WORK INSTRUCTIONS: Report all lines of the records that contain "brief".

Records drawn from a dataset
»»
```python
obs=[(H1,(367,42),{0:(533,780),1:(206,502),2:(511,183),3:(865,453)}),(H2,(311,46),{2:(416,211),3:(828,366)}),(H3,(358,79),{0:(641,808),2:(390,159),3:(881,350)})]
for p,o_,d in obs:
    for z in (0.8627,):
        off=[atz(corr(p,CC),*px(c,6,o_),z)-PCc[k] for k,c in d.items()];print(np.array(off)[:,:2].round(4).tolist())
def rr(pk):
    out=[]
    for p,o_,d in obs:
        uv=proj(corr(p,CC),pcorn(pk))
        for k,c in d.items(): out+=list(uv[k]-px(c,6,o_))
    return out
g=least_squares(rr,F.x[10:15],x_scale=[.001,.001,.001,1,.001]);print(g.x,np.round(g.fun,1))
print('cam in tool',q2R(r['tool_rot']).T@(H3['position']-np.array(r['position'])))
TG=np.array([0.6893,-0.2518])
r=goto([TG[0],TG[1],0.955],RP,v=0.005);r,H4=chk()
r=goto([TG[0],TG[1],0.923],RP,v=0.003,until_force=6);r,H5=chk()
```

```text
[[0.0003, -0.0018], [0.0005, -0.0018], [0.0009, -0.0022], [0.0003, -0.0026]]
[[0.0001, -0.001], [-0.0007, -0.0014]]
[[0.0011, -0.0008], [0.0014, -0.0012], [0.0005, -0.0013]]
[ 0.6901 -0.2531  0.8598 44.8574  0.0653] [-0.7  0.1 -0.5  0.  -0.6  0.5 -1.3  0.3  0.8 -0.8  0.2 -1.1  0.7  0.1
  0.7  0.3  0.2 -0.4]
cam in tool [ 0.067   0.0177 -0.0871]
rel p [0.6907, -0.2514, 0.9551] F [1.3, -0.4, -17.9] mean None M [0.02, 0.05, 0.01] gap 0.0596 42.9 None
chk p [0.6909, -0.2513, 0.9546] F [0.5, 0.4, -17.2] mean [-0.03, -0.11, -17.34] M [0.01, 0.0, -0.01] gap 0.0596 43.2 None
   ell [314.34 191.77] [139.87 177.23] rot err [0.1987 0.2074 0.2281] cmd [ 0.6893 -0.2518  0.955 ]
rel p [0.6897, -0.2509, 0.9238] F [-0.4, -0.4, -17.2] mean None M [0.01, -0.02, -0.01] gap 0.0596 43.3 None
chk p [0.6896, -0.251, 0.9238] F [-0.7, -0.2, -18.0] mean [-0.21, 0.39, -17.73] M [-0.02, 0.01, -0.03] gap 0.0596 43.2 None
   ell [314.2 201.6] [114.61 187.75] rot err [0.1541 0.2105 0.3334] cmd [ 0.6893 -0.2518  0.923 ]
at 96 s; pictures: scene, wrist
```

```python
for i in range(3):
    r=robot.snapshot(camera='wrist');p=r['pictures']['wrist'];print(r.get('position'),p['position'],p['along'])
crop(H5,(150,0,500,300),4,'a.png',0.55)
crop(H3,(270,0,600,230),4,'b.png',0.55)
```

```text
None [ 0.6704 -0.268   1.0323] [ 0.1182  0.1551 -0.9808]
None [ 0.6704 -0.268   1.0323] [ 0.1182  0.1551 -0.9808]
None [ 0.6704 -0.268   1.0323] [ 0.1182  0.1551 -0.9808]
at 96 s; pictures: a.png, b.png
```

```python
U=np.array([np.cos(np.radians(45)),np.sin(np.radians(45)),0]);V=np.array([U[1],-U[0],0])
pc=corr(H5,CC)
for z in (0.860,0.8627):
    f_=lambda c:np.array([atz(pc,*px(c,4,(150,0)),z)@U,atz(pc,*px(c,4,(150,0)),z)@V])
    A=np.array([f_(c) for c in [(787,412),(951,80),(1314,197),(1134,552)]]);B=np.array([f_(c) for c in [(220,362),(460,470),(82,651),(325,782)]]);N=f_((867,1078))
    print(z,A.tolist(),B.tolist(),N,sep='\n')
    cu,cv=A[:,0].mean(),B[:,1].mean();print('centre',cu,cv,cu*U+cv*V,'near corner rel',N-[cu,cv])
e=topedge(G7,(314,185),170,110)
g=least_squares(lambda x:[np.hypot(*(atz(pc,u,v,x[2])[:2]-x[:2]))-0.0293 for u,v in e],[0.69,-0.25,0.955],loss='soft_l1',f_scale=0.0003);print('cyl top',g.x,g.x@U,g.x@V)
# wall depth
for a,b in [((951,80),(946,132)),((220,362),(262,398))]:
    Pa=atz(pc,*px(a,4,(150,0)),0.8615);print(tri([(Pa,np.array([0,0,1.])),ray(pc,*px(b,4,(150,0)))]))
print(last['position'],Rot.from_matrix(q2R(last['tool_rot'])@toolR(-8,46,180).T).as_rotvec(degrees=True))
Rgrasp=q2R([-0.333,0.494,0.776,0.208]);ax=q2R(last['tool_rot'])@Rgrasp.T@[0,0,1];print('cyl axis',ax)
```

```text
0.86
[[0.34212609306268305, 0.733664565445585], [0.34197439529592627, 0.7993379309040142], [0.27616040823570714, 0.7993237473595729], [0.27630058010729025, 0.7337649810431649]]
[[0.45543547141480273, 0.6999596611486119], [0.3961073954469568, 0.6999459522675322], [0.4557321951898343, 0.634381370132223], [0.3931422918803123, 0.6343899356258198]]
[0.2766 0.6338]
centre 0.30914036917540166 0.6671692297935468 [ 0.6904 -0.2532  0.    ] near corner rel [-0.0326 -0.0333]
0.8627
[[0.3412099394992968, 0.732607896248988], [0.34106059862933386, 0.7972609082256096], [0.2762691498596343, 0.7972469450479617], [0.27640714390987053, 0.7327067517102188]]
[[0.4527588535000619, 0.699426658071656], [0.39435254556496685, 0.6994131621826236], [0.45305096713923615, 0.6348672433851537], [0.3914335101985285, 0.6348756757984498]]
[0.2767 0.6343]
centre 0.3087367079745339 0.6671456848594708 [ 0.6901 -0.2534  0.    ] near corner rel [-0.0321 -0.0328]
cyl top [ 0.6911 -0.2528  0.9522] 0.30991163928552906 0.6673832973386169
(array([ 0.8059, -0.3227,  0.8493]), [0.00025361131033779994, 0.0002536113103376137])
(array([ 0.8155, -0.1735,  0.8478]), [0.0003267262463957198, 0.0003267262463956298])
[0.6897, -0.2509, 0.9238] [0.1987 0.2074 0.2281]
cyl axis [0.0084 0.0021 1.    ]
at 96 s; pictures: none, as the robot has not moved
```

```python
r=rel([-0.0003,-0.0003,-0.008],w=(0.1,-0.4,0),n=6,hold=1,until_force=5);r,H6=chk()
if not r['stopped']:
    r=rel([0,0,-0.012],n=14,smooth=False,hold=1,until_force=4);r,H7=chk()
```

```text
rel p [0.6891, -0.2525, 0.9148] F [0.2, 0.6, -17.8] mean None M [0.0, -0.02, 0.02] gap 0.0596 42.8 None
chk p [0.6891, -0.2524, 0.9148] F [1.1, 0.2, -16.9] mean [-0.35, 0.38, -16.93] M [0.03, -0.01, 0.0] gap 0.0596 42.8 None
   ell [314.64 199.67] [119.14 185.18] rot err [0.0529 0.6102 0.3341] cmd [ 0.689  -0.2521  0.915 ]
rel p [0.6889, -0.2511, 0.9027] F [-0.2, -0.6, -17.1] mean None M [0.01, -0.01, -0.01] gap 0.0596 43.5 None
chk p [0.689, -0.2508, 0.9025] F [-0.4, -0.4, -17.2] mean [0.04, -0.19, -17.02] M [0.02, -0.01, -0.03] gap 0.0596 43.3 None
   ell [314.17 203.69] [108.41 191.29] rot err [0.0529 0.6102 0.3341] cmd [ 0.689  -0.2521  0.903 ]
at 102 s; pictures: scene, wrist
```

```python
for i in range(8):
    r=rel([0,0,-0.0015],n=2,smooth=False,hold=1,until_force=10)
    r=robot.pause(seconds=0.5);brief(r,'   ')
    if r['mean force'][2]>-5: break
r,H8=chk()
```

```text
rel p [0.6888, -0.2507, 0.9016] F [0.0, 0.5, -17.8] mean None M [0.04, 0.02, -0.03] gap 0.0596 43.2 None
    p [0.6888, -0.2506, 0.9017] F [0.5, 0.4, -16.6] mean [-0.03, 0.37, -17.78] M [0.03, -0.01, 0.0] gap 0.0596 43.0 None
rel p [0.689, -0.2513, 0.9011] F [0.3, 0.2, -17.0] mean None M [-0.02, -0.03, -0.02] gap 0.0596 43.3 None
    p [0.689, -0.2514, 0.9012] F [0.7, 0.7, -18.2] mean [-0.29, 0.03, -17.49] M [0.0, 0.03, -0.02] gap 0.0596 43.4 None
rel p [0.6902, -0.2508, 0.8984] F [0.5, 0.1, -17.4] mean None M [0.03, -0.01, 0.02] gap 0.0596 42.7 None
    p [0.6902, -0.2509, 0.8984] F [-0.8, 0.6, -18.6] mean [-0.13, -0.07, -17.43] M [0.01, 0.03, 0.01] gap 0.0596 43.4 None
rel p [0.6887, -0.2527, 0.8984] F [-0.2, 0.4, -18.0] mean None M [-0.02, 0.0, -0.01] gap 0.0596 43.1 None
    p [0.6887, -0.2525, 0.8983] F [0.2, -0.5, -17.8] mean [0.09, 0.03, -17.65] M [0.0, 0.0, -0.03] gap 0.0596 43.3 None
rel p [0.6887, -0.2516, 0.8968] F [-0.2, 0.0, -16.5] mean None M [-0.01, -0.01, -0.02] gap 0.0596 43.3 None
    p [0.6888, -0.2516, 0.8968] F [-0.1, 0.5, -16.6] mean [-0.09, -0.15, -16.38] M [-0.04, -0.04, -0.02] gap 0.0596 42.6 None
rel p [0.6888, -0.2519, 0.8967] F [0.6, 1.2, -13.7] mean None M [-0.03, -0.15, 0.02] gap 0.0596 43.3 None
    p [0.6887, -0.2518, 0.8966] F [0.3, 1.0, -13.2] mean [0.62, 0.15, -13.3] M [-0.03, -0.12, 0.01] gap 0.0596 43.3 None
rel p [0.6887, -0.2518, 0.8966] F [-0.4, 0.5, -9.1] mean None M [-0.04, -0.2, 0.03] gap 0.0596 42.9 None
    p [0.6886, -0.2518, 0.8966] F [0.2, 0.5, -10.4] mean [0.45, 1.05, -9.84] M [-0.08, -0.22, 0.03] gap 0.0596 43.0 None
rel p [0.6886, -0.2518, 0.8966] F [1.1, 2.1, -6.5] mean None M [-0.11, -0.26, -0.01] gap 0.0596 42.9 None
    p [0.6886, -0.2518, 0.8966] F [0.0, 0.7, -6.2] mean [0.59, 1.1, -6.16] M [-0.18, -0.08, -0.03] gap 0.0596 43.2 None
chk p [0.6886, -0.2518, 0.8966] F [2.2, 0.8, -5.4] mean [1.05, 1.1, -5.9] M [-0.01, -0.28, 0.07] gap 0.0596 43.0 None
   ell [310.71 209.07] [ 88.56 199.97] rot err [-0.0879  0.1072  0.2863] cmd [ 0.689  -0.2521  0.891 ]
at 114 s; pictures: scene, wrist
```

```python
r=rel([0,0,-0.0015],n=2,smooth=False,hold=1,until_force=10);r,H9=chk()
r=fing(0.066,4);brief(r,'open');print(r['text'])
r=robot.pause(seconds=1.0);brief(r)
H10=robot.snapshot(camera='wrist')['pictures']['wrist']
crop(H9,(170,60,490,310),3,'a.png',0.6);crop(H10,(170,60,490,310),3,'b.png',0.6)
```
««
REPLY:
    r=robot.pause(seconds=0.5);brief(r,'   ')
r=fing(0.066,4);brief(r,'open');print(r['text'])
r=robot.pause(seconds=1.0);brief(r)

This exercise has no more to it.